This is false. Batteries don't "measure" or "read" anything. This is a misrepresentation, likely stemming from a lack of correct knowledge.
This is false. Percentage capacity is not determined by the charge cut voltage. This is a misrepresentation, likely stemming from a lack of knowledge.
This... is just outrageous and amusing. There is no law that labels "Falsifying EPA tests" as "Dieselgate". There were violations by VW of EPA regulations that was dubbed Dieselgate, but this has nothing to do with Tesla or how any laws are applied.
This is false. This is not at all how software locked packs performed capacity capping. This is misinformation represented as fact. (More detail: The BMS capped
capacity, not voltage, and scaled that locked cap with measured degradation. Charge end voltage was not capped in any way, and in fact would usually change from charge to charge.)
This is false. The warranty says nothing about battery voltage.
This is speculation stated as if it were fact... and provably incorrect. (More detail: Battery thermal targets have always been dynamic and based on SoC, current flow, etc. There were certainly changes to these parameters over the years, but to say that "Everything they did after 2019.16 is aimed at lowering battery temperatures" is misguided at best, and general misinformation.)
This is false. The cell level fuses have a rating of just under 25A, which isn't anywhere close during supercharging even at 250kW. This is a misrepresentation, likely stemming from a lack of correct knowledge.
(More detail: This fuse rating gives a range of ~420kW to ~600kW, factoring in an 80% NEC-style fuse buffer, across the whole voltage range of an 85 pack. That comes out to ~1800A pack/module draw to pop a fuse, or about an 8C discharge from any cell. 140kW, even on a pack at 0% is going to be under 500A, or under 7A per cell... no where near the fuse rating.

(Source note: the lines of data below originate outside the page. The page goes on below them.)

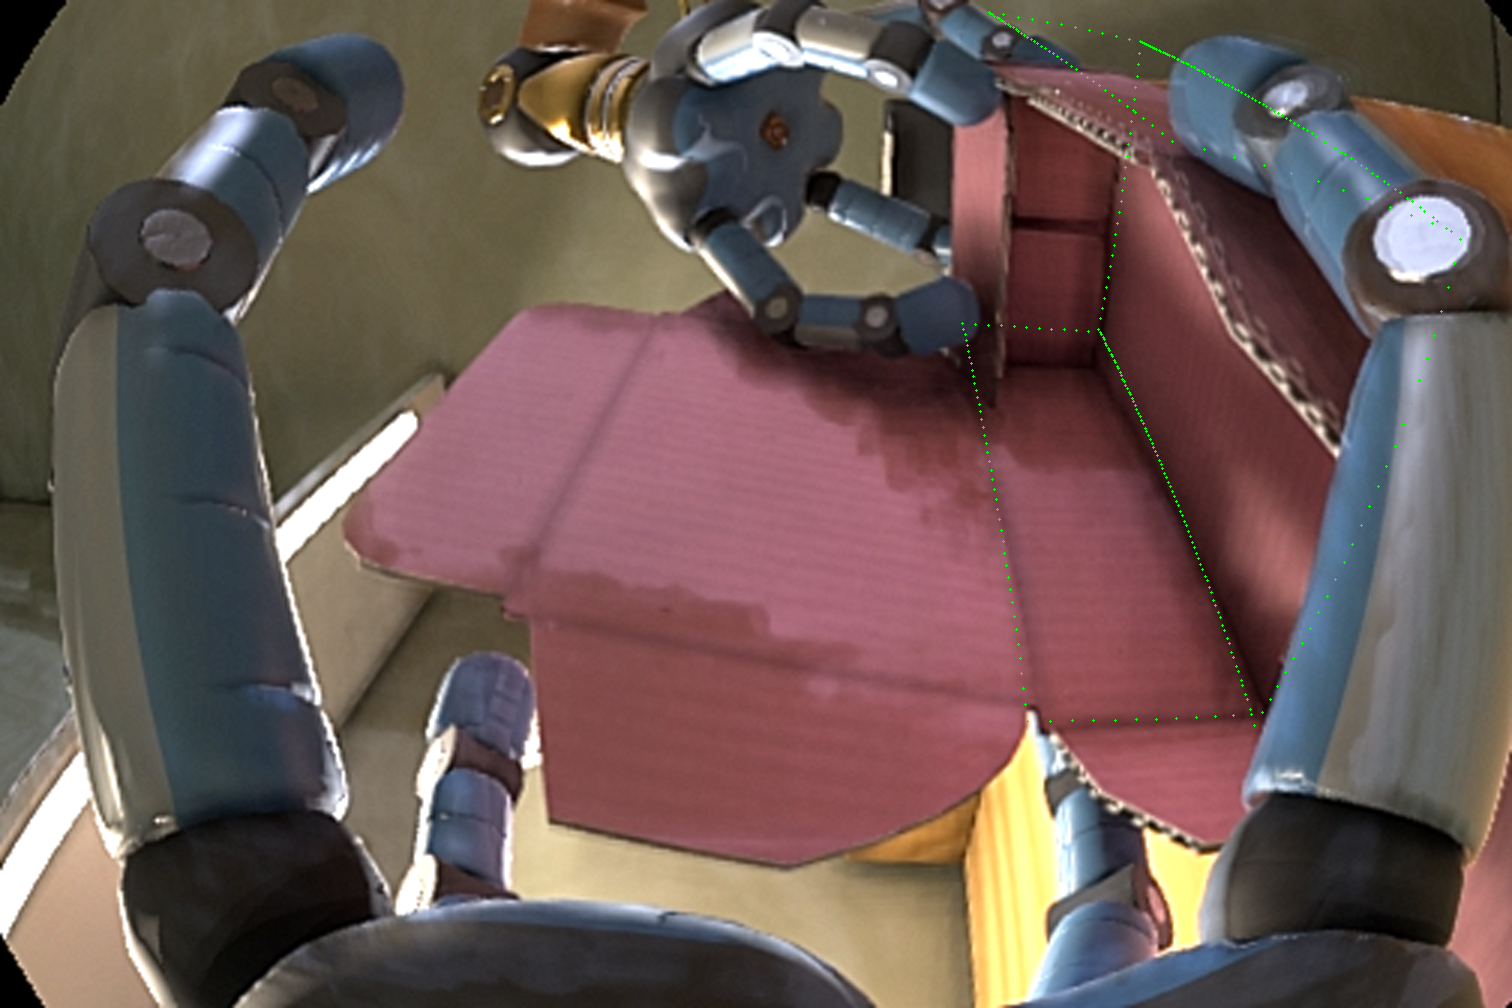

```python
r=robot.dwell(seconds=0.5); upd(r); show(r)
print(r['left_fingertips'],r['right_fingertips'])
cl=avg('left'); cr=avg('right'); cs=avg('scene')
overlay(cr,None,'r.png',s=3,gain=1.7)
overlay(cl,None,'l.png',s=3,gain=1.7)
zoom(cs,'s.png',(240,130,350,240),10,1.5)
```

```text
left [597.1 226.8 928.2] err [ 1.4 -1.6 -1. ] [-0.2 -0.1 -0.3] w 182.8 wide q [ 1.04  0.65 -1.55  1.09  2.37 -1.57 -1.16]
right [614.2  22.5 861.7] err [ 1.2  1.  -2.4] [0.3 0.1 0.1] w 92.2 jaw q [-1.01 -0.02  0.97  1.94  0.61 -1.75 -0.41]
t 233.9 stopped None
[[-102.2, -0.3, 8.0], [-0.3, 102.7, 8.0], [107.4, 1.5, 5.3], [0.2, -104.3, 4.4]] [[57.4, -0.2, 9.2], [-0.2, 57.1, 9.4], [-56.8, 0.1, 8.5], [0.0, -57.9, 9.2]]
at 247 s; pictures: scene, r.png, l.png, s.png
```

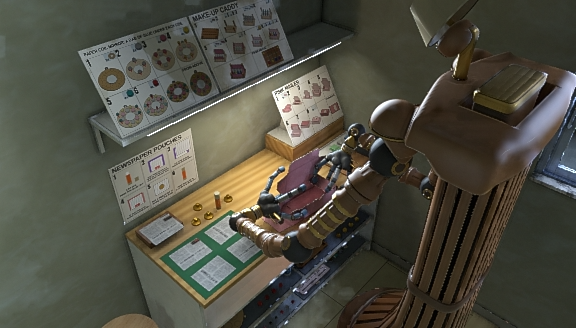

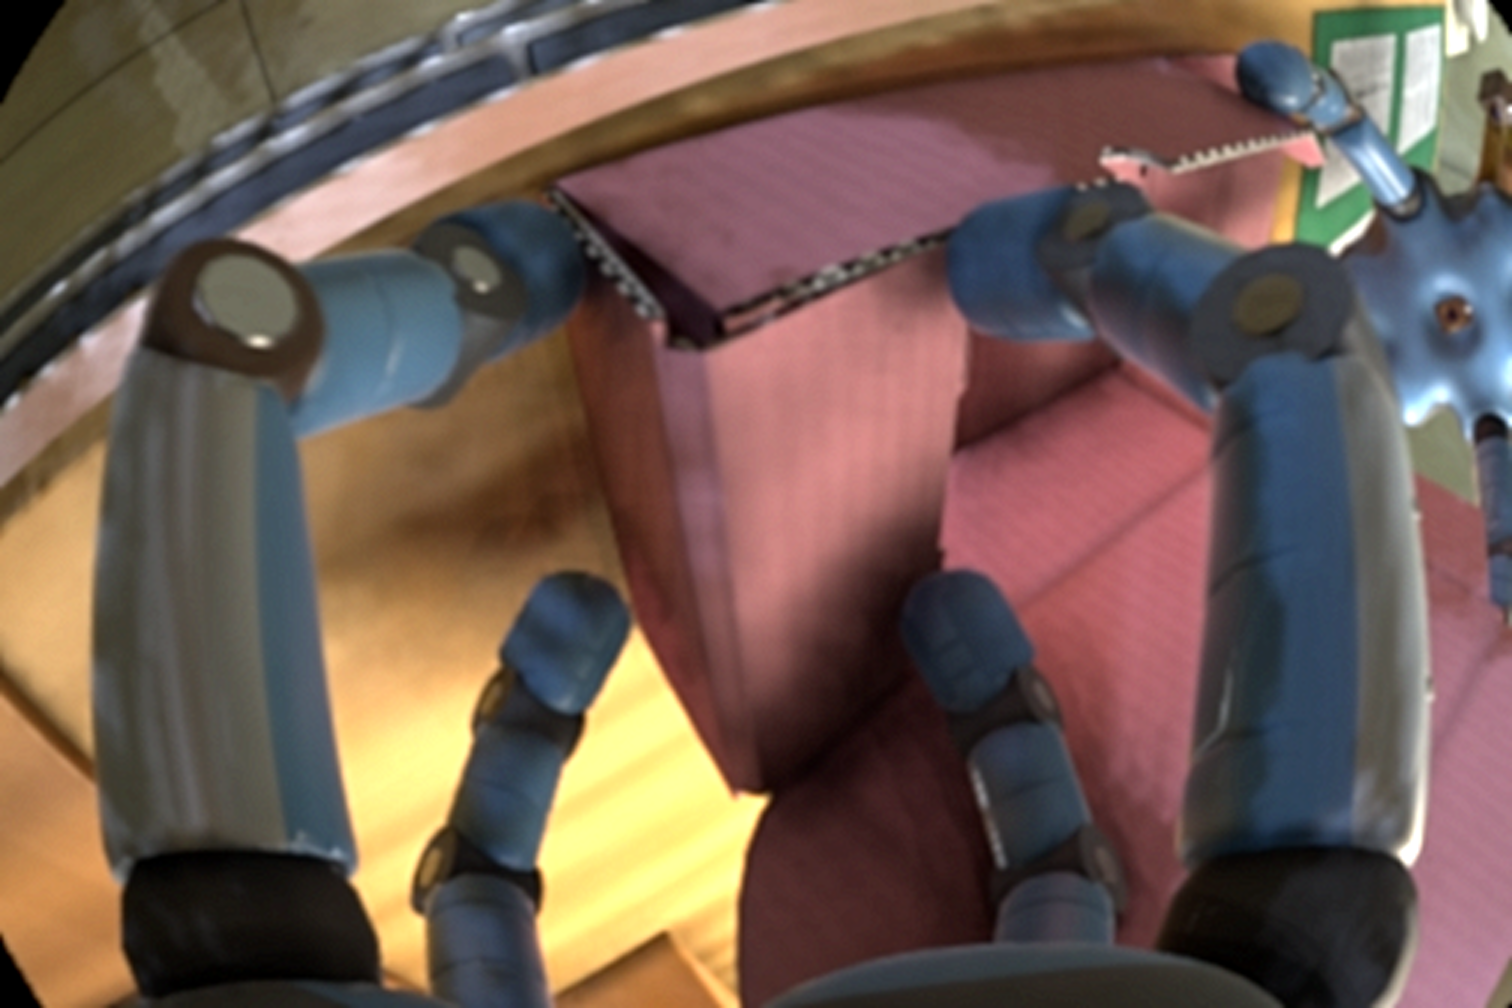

If 140kW were an issue for cell fuses, then you'd also have problems any time you used more than 140kW while driving, or over about 190HP... which obviously does not happen.)
Citation needed. This appears to be more speculation written as fact without any qualifiers. While we have insufficient data to prove/disprove this, the limited data we have suggests this is false. Citation needed.
Citation needed. If Tesla admitted guilt on this issue, we wouldn't be having this conversation at all.
Last one for now... Speculation stated as fact (and
@Chaserr even finally admitted this some 10 pages later after continuous requests for a citation).
Oh, and the mods actually added a note to that particular post due to this.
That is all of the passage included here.